INOVAÇÃO CIENTÍFICA

Alga bioluminescente inspira criação de estruturas luminosas e possíveis biossensores

Pesquisadores prolongam brilho azul de alga marinha em laboratório e vislumbram aplicações ambientais, apesar de desafios de estabilidade.

Por Sputinik Brasil Publicado em 07/05/2026 às 12:15
Estruturas 3D com algas bioluminescentes brilham em azul, inspirando possíveis biossensores ambientais. © AP Photo / Mark J. Terrill

Cientistas norte-americanos procuram prolongar o brilho azul da alga Pyrocystis lunula ao explorar uma solução ácida, permitindo a criação de estruturas luminosas impressas em 3D. O avanço pode abrir caminho para o desenvolvimento de biossensores ambientais, embora os especialistas ressaltem desafios quanto à estabilidade das características fora do laboratório.

A Pyrocystis lunula, conhecida por emitir flashes azuis em resposta a estímulos naturais como o impacto das ondas, atraiu pesquisadores dos Estados Unidos para explorar novas aplicações para sua bioluminescência. Essas emissões de luz costumam criar paisagens cintilantes em praias ao redor do mundo.

Buscando prolongar o brilho da espécie em ambiente controlado, a pesquisadora Giulia Brachi, da Universidade do Colorado em Boulder, optou por utilizar uma solução ácida após tentativas frustradas de estimular mecanicamente as algas. Estudos anteriores indicaram que a queda do pH pode atuar como gatilho para a emissão de luz.
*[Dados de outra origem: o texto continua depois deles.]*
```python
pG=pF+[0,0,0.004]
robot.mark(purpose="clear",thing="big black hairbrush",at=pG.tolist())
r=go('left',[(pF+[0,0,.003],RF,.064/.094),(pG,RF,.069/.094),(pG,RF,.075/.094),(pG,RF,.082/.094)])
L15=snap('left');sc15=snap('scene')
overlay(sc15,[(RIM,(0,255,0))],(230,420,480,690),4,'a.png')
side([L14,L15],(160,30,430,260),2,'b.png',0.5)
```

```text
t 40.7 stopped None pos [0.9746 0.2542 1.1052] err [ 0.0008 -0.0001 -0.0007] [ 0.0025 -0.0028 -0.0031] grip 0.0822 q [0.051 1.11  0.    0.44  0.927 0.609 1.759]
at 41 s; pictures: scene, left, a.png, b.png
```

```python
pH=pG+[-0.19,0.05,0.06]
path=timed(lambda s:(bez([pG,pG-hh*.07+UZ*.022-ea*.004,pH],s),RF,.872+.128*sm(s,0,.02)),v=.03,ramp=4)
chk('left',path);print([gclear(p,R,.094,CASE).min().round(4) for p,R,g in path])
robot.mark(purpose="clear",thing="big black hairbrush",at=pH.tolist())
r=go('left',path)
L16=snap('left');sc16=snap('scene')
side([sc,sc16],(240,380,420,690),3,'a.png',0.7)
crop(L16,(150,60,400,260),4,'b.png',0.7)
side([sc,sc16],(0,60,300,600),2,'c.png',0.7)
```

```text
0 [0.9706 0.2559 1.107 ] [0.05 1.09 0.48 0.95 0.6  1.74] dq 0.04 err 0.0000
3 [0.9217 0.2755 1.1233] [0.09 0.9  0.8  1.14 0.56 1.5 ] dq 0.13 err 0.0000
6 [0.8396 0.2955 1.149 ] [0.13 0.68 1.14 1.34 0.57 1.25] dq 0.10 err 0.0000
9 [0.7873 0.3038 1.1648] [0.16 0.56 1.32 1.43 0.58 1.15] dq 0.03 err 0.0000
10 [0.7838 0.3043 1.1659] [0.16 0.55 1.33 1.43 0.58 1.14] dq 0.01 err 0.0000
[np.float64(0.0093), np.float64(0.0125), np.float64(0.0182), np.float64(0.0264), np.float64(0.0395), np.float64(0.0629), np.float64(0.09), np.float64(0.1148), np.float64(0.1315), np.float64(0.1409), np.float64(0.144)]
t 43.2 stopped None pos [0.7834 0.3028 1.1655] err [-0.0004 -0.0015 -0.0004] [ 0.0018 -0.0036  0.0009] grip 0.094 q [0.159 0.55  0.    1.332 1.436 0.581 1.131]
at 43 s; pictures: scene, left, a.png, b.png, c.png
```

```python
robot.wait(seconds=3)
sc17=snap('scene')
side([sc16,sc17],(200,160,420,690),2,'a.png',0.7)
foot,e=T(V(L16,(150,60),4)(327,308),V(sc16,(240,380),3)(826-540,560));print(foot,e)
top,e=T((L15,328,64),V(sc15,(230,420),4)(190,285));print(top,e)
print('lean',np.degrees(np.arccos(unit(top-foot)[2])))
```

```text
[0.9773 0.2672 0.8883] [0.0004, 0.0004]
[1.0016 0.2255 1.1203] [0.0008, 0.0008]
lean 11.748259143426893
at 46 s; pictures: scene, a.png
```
O resultado foi um efeito semelhante a um "glitter" vivo, com brilho contínuo por até 25 minutos.

Ambientes ácidos (acima) e básicos (abaixo) desencadeiam diferentes comportamentos bioluminescentes em algas
Ambientes ácidos (acima) e básicos (abaixo) desencadeiam diferentes comportamentos bioluminescentes em algas

Em seguida, as algas foram encapsuladas em hidrogéis e impressas em 3D em diferentes formatos, como uma lua crescente, todas exibindo um intenso tom azul-ciano. A bioluminescência é resultado da ocorrência entre luciferase e luciferina, compostos naturais desses organismos, que se mantêm ativos desde que têm acesso à água do mar.

De acordo com a imprensa britânica, o professor Wil Srubar sugeriu que as aplicações vão desde acessórios luminosos até biossensores ambientais capazes de detectar proteínas por meio do brilho. Especialistas externos avaliam o avanço promissor, mas destacam que a aplicação fora do laboratório ainda demanda superar obstáculos relacionados à estabilidade e durabilidade das estruturas.

Outro desafio apontado é a resistência das algas em ambientes muito ácidos. O professor Anthony Campbell, da Universidade de Cardiff, demonstrou ceticismo quanto à sobrevivência da espécie em pH 4, coletado ao de um tomate, ressaltando que esse ambiente pode causar estresse significativo ao organismo.

Permanece ainda um mistério biológico: a razão evolutiva da bioluminescência da Pyrocystis lunula. Uma hipótese é que o brilho funcione como mecanismo de defesa para escapar de predadores. Para o professor Chris Howe, essa explicação é plausível, embora ainda não haja consenso científico sobre a função exata das especificações.